Purchase and Development Agreement Overview
The Purchase, Sale, and Development Agreement for the A-8-A parcel outlines the key business terms for the mixed-income workforce housing project. Key Terms and Provisions:
- Property Purchase: The development team will purchase the property from the County for its appraised value of $5,500,000.00.
- Earnest Money Deposit: A $55,000.00 Due Diligence Earnest Money Deposit will be provided.
- Site Plan Approval: The developer is obligated to seek final approval for a complete site plan that is in substantial compliance with the Concept Plan presented and with all County code requirements and standards.

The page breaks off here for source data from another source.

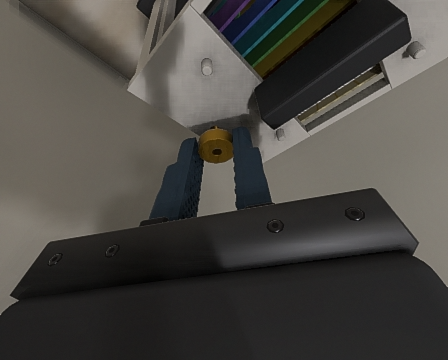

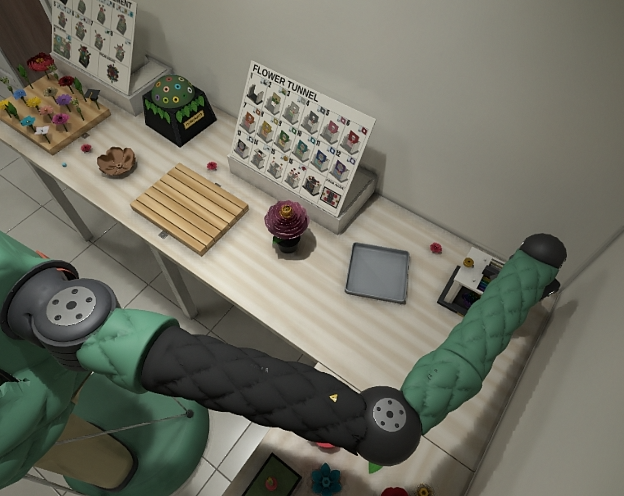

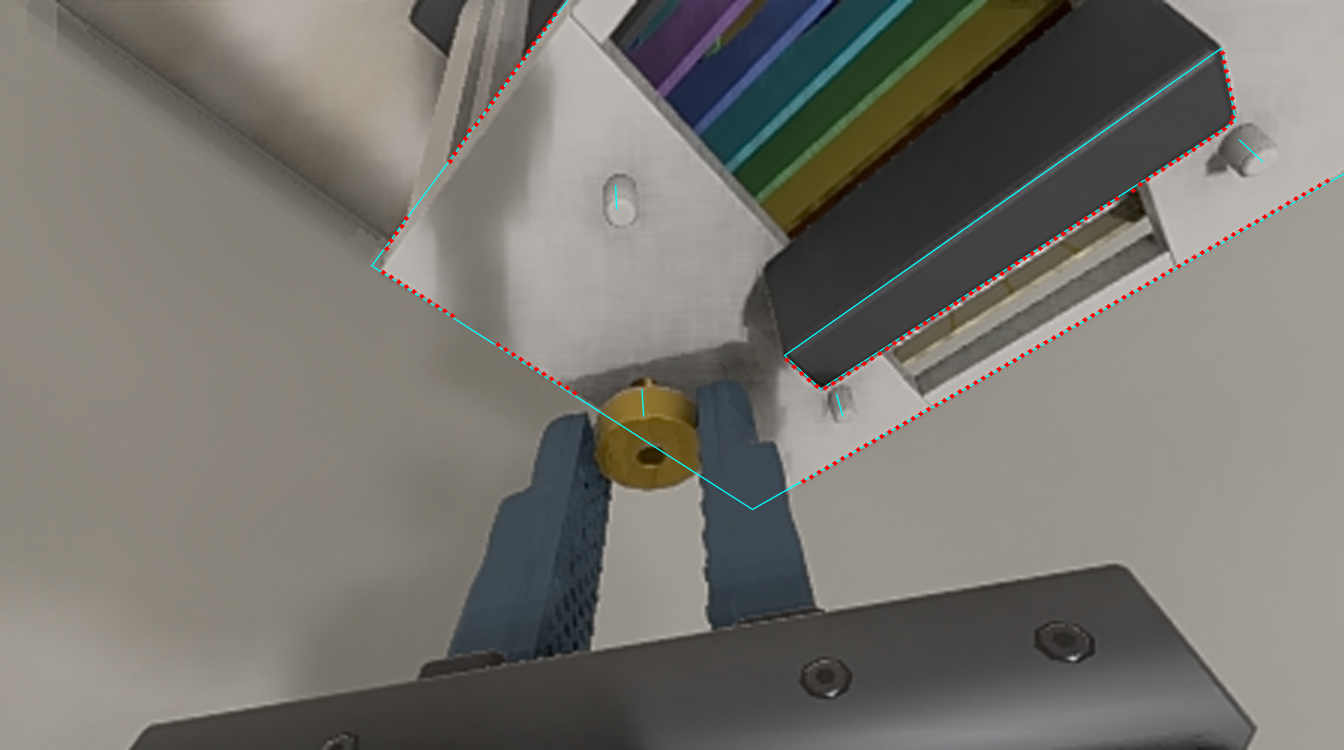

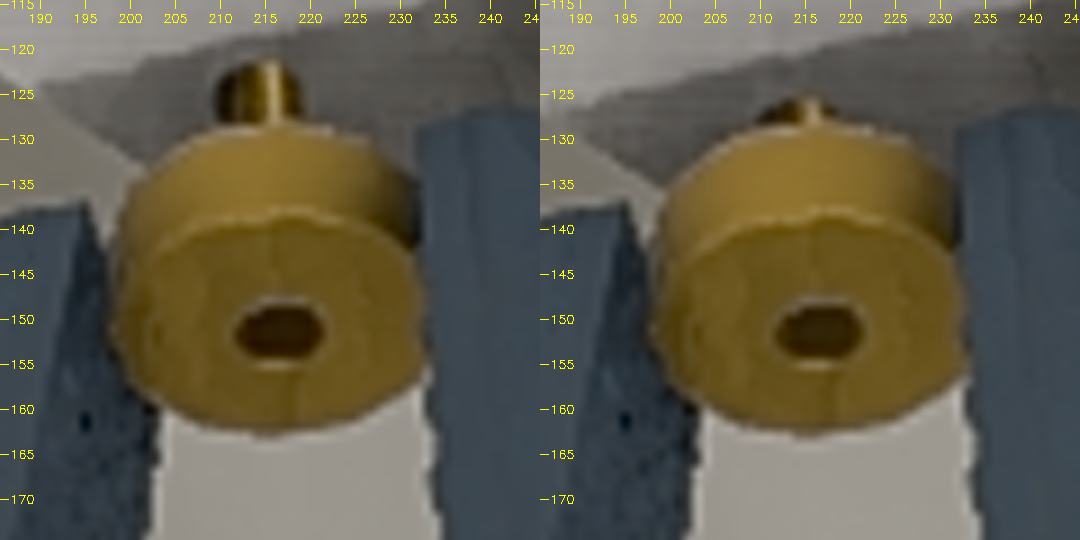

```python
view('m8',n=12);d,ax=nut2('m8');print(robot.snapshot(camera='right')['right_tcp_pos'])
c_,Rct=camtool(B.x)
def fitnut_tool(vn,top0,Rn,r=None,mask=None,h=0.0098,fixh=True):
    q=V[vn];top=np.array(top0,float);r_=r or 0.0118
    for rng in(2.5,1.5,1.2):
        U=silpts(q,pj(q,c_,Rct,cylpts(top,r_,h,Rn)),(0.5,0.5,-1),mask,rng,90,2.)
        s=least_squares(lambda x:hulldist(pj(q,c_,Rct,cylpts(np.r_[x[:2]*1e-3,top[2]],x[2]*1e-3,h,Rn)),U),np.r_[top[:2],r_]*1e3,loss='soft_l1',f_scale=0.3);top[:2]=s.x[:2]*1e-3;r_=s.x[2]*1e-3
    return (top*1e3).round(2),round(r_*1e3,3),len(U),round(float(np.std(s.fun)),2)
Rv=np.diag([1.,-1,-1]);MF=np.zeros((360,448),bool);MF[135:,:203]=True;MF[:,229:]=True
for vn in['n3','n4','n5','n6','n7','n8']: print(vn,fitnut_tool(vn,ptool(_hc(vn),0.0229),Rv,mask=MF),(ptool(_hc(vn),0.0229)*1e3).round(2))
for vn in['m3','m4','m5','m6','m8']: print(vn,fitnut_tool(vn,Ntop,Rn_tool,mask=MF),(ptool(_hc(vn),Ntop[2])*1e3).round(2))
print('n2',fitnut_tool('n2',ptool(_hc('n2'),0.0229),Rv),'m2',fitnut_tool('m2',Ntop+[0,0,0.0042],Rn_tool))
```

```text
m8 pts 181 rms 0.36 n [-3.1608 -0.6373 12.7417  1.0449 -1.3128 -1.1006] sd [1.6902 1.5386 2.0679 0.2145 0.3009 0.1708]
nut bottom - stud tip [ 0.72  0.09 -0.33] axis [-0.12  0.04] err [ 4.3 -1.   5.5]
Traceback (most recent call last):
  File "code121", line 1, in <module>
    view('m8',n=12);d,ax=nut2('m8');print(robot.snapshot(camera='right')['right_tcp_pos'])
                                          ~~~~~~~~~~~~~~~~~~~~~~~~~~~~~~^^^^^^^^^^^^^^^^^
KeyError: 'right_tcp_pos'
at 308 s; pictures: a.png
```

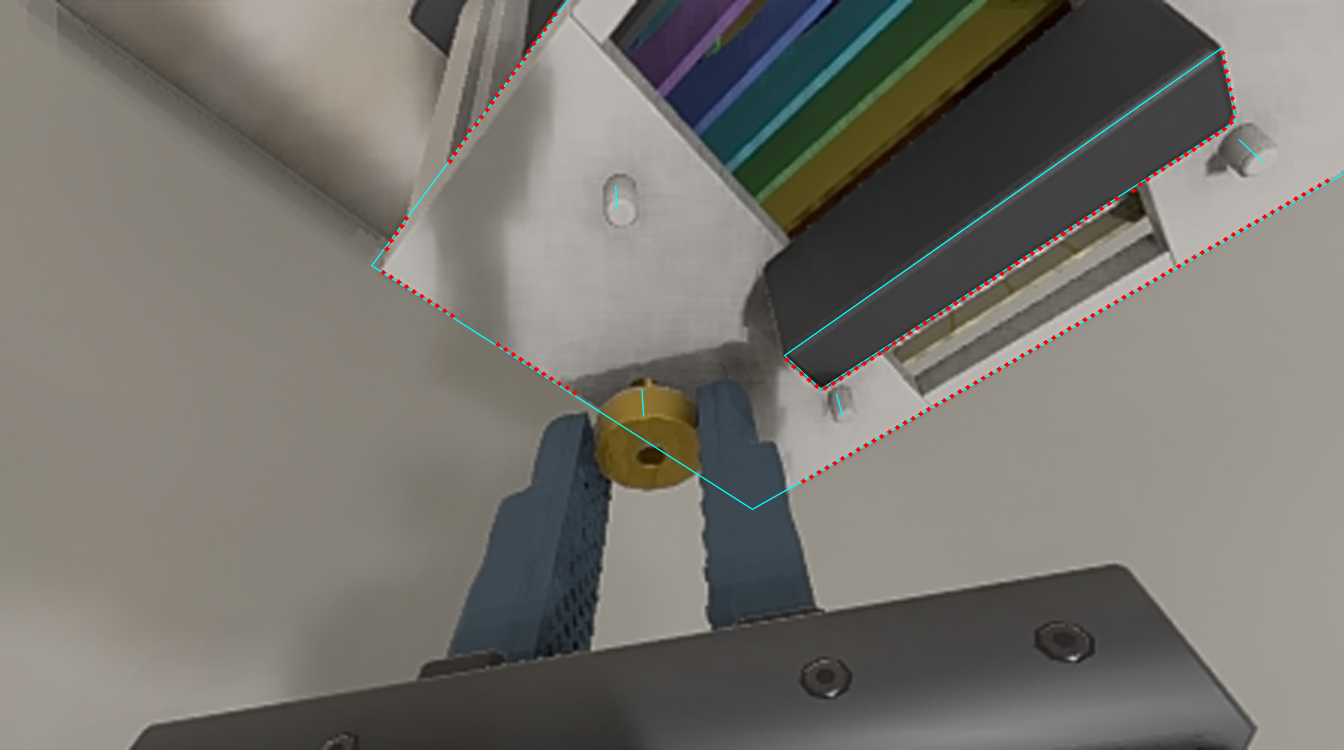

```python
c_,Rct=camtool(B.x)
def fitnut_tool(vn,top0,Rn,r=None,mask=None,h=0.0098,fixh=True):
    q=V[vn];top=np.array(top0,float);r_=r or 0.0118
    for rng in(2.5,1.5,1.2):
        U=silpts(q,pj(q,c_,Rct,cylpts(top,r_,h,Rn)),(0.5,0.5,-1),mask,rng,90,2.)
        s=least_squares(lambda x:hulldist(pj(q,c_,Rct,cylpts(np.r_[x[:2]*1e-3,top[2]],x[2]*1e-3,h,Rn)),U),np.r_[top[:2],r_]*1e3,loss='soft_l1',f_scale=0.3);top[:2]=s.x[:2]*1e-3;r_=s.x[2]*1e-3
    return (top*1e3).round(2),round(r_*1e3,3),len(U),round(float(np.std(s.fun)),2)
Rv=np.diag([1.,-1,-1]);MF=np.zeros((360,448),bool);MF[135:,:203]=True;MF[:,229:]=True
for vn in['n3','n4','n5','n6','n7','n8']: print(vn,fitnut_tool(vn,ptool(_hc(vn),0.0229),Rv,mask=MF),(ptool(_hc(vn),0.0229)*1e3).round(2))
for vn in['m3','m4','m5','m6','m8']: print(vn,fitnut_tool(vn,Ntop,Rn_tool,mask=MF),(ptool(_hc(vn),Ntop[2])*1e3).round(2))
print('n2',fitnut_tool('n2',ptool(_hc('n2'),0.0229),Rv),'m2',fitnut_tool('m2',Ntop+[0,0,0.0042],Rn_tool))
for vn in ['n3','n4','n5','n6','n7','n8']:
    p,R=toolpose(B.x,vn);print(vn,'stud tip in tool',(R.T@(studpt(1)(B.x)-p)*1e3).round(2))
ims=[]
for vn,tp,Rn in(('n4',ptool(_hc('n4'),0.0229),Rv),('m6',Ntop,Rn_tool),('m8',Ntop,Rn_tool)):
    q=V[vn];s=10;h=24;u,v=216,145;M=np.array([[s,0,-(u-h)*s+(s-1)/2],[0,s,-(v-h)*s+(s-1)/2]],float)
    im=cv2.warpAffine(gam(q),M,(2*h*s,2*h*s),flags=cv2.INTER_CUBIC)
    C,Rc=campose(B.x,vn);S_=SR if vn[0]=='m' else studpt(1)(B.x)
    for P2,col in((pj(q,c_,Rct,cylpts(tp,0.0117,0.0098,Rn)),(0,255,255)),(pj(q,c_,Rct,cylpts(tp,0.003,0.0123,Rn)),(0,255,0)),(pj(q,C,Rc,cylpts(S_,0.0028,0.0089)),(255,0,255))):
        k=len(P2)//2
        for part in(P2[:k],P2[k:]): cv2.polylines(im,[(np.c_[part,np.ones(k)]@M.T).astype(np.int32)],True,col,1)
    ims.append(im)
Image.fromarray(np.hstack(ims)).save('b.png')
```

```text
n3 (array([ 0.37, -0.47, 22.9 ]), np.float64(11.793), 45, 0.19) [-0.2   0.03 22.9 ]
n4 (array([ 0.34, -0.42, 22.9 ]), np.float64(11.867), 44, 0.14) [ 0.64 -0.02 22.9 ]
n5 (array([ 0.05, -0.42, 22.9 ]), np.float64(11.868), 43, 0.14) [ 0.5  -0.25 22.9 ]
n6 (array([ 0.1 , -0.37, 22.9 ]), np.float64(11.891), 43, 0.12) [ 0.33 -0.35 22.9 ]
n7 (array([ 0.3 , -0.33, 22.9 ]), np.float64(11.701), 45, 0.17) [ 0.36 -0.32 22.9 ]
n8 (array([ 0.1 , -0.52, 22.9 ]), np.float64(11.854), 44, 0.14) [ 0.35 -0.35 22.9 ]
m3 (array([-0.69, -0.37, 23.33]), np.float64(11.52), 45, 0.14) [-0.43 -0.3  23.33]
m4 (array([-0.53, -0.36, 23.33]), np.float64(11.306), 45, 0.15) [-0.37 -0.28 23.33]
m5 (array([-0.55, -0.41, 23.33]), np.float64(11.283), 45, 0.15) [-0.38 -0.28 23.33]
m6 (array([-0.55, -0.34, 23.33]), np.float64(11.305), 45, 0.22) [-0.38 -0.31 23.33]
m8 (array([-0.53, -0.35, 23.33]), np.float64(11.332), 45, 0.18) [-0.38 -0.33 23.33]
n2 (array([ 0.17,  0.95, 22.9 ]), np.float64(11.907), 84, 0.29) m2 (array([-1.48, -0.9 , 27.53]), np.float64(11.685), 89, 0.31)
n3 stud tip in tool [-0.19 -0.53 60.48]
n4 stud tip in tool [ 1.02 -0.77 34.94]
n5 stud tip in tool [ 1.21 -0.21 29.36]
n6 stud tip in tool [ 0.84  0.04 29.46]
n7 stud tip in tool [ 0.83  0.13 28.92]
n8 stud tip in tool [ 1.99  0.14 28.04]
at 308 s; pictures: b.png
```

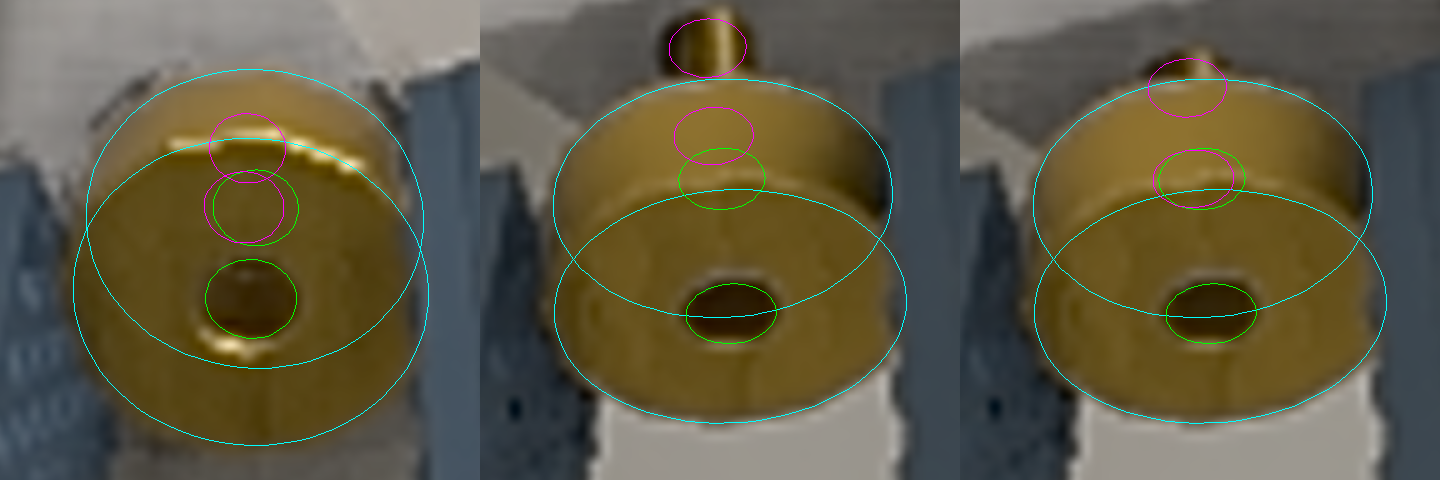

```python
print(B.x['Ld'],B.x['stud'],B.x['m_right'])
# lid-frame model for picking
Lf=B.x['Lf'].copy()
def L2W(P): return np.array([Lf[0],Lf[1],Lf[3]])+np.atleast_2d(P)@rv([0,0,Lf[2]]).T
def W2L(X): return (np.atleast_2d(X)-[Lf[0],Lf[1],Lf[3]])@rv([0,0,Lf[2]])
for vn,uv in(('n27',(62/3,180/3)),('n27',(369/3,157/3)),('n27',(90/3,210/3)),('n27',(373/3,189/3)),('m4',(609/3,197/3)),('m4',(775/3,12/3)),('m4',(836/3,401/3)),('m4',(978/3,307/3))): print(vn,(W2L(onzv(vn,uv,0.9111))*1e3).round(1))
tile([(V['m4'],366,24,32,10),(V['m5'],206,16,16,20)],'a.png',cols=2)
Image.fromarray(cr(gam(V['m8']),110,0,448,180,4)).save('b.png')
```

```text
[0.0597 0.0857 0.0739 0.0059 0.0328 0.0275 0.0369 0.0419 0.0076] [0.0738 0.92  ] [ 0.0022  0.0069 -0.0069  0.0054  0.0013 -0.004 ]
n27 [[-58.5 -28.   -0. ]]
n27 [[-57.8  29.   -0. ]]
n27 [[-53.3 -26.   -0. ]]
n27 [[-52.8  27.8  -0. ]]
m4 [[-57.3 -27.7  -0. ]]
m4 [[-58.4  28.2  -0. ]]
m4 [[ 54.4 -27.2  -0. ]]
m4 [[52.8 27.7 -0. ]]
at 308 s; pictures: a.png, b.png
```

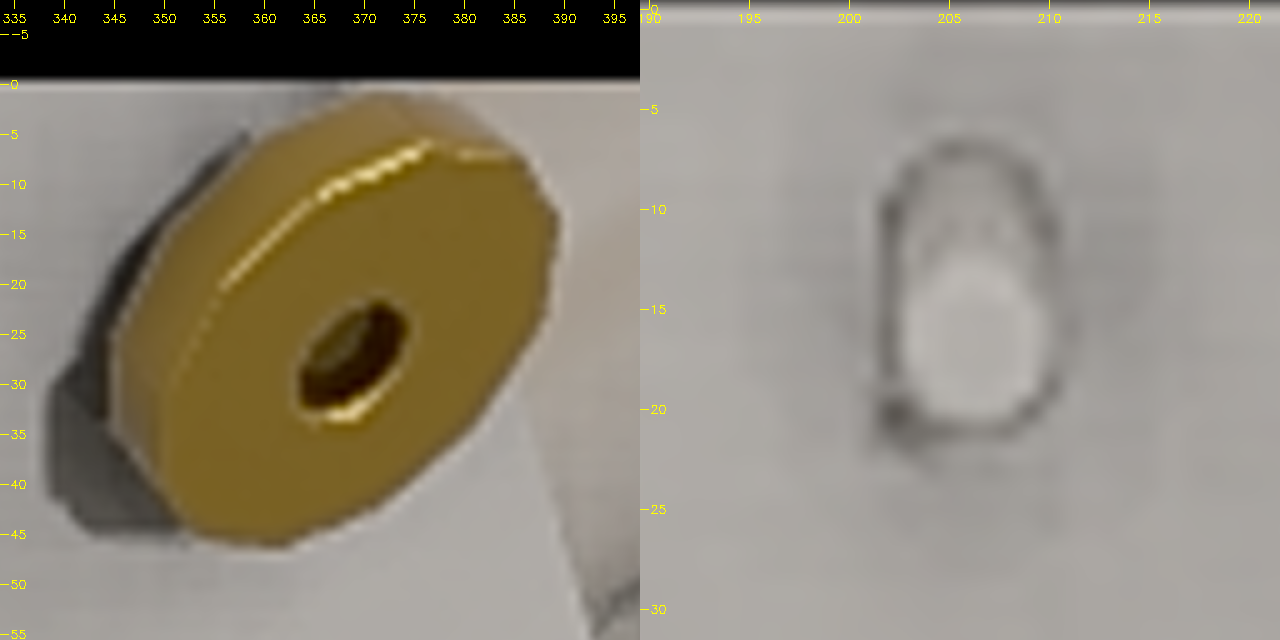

- Affordable Housing Alignment: The proposal includes a total of 380 units. This includes 260 market-rate units (1-, 2-, and 3-bedroom) and 120 deed-restricted units (1-, 2-, and 3-bedroom) for households earning between 60% and 100% AMI, with an average of 80% AMI.
- Total Investment: The total County investment for the 120 deed-restricted units is $7,500,000.00, which equates to approximately $22,917.00 per bedroom in perpetuity.
Fiscal and Staff Impact/Planned Item
Funding for County participation in the redevelopment of the A-8-A parcel has been previously budgeted and is available in the Community Development Economic Development Fund.